The setting of the 2008/09 financial crisis generated a storm in the financial and security markets and needed direct involvement of the U.S Central Bank, that is, the “Fed” to help curb the crisis. The Fed was required to play its role in setting monetary policies and enforcing regulations of the banking systems to help avoid the collapse of the financial systems(Pereira et al. 109). The immediate action was to bail out financial institutions to ensure that they do not transfer their financial management failures to creditors. The move was also backed with the pumping of government money into the economy purposely to stimulate business activities at the level when private loans are limited(Pereira et al. 109). As a result, the government, through the Federal Bank, owned majority shares and the private sector after providing over $ 4 trillion to ensure that the financial industry is sustained. Subsequently, the bailed institutions managed to repay to the government early enough. Thus, this lowered the cost of the crisis to $ 1.2 trillion by the end of the crisis in 2009. Precisely, therefore, the Feds role included the following policies;

  1. Cutting on the interest rates which was targeted at assisting the ailing institutions
  2. It engaged in quantitative easing, that is, large scale purchase of assets to wipe out excessive liquidity and,
  3. Lastly, the Fed provided forward guidance on interest rates.

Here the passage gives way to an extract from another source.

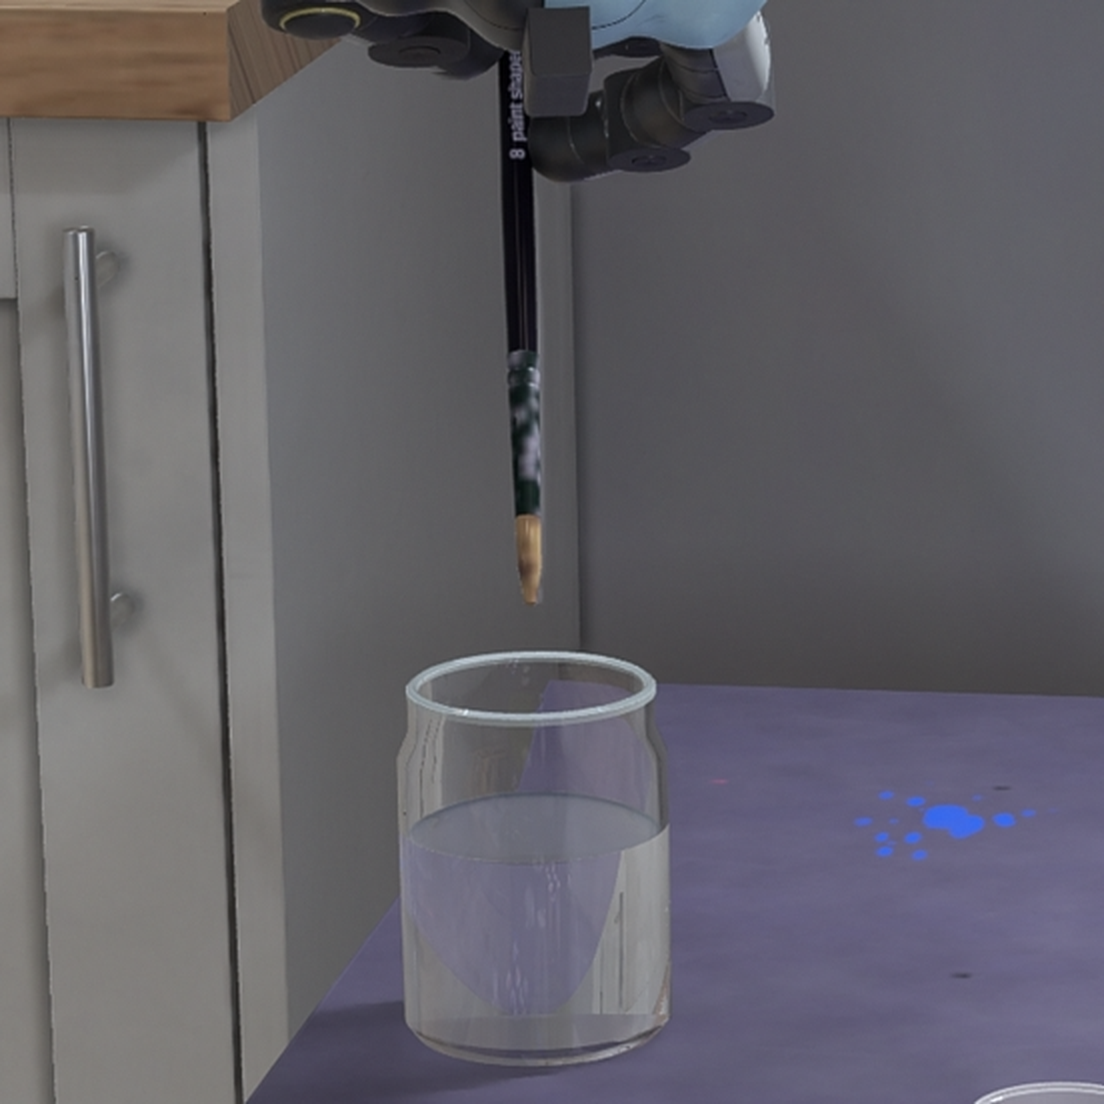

However, despite these efforts, the unemployment level remained high for some time. As such, the U.S Central Bank was again required to engage in managing the crisis excessively.

Question 3

The market action and Feds’ actions are in a competing perspective. Whereas banks are determined to increase profitability by controlling the market demand and supply factors, it is evident that they cannot entirely be left on their own without control(Latest Memo from Howard Marks). As such, I agree with accounts from Mark’s memo that the crisis is bound to happen again if the Fed accedes to the current pressure from traders and financial markets to easing interest rates, especially in the current crisis(Latest Memo from Howard Marks). The same situation could plummet into a moral hazard in the future among financial institutions and creditors who may tend to engage in careless handling of financial resources while expecting solutions from the Central Bank and the government in a crisis.

Works Cited

Latest Memo from Howard Marks: Knowledge ofthe Future. Accessed on 4th May 2020 from https://seekingalpha.com/article/4338495-latest-memo-from-howard-marks-knowledge-of-future

Pereira, Luiz C., Jan Kregel, and Leonardo Burlamaqui. Financial Stability and Growth: Perspectives on financial regulation and new developmentalism. Hoboken: Taylor and Francis, 2014. Print.